O massacre de Deir Yassin não foi um efeito colateral trágico de uma guerra pela independência. Foi uma ferramenta deliberada de construção nacional, parte de uma campanha coordenada para despovoar a Palestina. A Nakba – a catástrofe que viu mais de 700.000 palestinos expulsos – não aconteceu no vácuo. Foi preparada por massacres, reforçada por atentados e finalizada por terror.
O terrorismo não foi incidental ao nascimento de Israel. Foi fundamental.
Queimar uma criança viva no forno de seu pai não é um ato de guerra. É um ato de intenção genocida. E quando tais atos não são apenas tolerados, mas recompensados com a formação de um estado, legitimidade e silêncio internacional, não apenas falhamos com a justiça – a invertemos.

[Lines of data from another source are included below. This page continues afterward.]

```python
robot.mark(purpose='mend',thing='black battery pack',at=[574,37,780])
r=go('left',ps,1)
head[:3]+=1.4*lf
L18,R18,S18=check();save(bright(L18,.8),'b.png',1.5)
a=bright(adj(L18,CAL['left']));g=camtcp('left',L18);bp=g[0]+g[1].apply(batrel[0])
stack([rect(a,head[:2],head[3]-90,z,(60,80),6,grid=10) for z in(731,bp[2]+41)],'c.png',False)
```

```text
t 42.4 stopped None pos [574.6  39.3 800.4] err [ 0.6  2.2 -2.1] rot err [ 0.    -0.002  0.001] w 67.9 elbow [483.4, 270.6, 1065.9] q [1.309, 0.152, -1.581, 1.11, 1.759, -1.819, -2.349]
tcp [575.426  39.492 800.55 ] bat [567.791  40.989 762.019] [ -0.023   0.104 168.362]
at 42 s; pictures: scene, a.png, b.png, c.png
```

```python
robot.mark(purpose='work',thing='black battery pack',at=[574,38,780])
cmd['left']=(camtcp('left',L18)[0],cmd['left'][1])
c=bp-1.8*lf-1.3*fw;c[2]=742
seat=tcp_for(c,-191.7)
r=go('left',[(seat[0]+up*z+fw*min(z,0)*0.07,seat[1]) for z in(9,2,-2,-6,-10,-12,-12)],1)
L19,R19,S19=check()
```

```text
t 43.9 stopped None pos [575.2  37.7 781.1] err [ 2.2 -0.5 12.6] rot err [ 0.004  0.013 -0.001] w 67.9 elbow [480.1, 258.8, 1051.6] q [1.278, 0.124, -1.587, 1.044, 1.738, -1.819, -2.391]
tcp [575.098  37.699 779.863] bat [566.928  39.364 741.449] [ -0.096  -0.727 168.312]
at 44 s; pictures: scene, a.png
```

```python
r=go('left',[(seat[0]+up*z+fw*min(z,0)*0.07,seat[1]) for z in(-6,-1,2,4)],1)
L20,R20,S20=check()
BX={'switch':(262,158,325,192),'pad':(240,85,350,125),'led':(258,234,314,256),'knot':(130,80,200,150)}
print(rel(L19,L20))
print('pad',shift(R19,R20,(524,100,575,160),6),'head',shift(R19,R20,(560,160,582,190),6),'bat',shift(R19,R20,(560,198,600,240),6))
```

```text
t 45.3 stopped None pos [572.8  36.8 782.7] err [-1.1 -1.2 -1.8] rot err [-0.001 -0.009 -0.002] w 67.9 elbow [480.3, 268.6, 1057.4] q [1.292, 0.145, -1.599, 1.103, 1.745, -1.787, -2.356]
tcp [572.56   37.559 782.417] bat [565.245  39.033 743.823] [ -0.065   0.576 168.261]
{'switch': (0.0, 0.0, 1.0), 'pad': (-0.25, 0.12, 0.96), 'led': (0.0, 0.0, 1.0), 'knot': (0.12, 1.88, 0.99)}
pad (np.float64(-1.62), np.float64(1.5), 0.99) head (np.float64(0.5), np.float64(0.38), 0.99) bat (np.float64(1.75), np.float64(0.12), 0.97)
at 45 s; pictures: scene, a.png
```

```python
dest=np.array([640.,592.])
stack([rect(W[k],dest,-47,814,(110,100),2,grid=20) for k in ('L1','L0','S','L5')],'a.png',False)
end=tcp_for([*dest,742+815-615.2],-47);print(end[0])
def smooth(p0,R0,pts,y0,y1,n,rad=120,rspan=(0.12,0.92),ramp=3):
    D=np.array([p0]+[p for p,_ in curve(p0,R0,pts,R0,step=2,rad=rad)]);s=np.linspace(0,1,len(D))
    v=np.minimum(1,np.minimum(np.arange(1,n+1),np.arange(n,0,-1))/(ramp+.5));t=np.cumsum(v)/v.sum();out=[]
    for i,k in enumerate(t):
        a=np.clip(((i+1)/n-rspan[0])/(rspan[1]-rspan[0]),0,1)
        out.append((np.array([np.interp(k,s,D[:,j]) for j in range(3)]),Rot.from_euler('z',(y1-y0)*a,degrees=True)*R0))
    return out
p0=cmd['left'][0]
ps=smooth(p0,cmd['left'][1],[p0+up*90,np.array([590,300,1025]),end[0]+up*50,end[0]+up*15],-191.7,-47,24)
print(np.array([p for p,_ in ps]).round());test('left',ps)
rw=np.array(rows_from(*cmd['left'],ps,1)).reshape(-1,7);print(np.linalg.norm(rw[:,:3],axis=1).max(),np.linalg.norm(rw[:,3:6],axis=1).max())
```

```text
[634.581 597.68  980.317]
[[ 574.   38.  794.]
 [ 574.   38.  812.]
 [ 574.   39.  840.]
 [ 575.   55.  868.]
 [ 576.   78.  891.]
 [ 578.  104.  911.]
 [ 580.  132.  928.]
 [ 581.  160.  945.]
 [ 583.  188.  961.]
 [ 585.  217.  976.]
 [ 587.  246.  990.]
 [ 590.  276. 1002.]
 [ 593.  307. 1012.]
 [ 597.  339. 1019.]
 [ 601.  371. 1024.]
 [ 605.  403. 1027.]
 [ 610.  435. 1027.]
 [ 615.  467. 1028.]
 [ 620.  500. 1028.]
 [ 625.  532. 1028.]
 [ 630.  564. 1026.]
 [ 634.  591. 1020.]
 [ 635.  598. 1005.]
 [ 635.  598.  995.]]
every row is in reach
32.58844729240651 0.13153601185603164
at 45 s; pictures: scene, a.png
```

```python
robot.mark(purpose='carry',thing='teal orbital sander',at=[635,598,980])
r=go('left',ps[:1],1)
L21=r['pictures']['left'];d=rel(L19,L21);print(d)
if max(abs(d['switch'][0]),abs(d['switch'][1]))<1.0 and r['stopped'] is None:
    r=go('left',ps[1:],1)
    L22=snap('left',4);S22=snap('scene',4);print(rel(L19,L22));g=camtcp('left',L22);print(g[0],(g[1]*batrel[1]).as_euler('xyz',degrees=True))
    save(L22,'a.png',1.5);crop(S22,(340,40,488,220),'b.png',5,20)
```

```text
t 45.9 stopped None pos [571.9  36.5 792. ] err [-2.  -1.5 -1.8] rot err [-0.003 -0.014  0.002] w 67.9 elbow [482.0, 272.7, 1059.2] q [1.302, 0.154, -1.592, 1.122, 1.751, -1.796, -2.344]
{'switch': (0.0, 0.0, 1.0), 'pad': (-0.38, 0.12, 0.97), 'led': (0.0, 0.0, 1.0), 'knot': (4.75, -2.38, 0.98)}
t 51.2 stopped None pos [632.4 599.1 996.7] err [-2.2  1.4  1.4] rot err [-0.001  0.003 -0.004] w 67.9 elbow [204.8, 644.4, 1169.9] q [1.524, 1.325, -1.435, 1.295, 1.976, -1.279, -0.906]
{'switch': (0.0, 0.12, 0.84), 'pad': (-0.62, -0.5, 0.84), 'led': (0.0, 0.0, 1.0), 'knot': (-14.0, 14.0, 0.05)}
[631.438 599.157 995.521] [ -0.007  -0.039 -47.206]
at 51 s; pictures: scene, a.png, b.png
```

O mundo hoje torce as mãos sobre a intratabilidade do conflito, como se ele nascesse de ódios antigos ou intransigência religiosa. Mas a raiz está aqui, nas cinzas de Deir Yassin, no silêncio sobre o assassinato de Abdoul Ra’ouf, na normalização do terrorismo quando serve aos poderosos.
Lembrar Abdoul Ra’ouf é desafiar a arquitetura moral de nossa era. É dizer que as vidas palestinas não são descartáveis. Que o terror, quando empregado pelos vitoriosos, ainda é terror. Que o silêncio, quando protege os fortes, é cumplicidade.
E é ecoar o apelo de Einstein: Não construa um futuro sobre os ossos dos inocentes.
A justiça começa com a verdade. E a verdade é esta: o estado de Israel nasceu no terror. E enquanto esse fundamento não for reconhecido, o derramamento de sangue continuará – não por causa do destino, mas por causa da negação.